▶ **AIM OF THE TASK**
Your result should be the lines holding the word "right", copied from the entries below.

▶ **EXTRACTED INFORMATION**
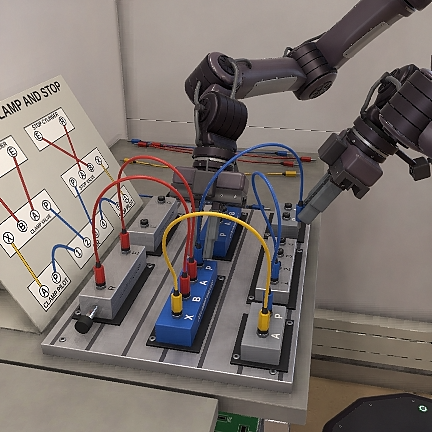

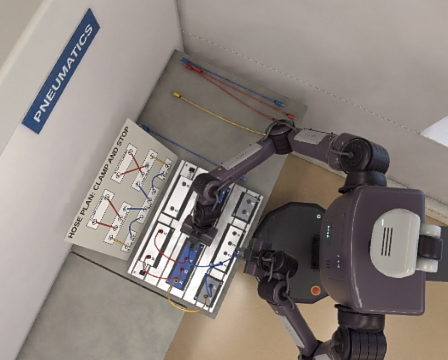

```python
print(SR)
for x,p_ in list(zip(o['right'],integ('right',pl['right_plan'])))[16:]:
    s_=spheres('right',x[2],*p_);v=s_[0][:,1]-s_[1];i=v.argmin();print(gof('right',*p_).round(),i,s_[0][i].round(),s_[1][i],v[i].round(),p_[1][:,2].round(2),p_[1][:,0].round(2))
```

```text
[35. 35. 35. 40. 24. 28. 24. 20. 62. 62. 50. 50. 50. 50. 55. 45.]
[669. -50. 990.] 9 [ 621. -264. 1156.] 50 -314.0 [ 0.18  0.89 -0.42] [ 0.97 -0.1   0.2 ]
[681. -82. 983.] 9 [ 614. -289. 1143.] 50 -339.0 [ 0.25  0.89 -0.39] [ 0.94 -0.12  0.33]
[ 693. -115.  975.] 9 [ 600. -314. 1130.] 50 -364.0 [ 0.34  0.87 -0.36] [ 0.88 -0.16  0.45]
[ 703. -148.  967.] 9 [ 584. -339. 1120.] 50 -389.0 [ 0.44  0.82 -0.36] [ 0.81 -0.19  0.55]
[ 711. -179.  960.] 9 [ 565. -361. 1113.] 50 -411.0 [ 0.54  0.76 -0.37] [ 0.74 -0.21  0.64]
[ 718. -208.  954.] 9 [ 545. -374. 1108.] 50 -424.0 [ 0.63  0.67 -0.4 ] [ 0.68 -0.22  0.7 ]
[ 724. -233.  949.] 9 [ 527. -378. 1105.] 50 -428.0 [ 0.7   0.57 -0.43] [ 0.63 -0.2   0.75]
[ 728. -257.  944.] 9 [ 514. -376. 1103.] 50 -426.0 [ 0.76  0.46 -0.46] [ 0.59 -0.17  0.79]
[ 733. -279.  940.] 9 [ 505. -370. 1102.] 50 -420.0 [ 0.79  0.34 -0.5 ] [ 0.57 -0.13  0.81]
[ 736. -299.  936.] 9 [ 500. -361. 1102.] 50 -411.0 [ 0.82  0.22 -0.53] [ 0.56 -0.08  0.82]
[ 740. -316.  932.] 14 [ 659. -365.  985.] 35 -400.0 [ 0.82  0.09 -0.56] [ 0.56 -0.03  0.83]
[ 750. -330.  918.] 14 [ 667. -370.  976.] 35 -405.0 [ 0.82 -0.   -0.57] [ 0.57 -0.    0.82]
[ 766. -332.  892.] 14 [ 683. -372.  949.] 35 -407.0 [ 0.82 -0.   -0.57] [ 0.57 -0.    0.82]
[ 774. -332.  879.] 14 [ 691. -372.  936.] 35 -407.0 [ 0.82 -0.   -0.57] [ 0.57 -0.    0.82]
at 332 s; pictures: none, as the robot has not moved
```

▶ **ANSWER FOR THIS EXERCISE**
for x,p_ in list(zip(o['right'],integ('right',pl['right_plan'])))[16:]:
    s_=spheres('right',x[2],*p_);v=s_[0][:,1]-s_[1];i=v.argmin();print(gof('right',*p_).round(),i,s_[0][i].round(),s_[1][i],v[i].round(),p_[1][:,2].round(2),p_[1][:,0].round(2))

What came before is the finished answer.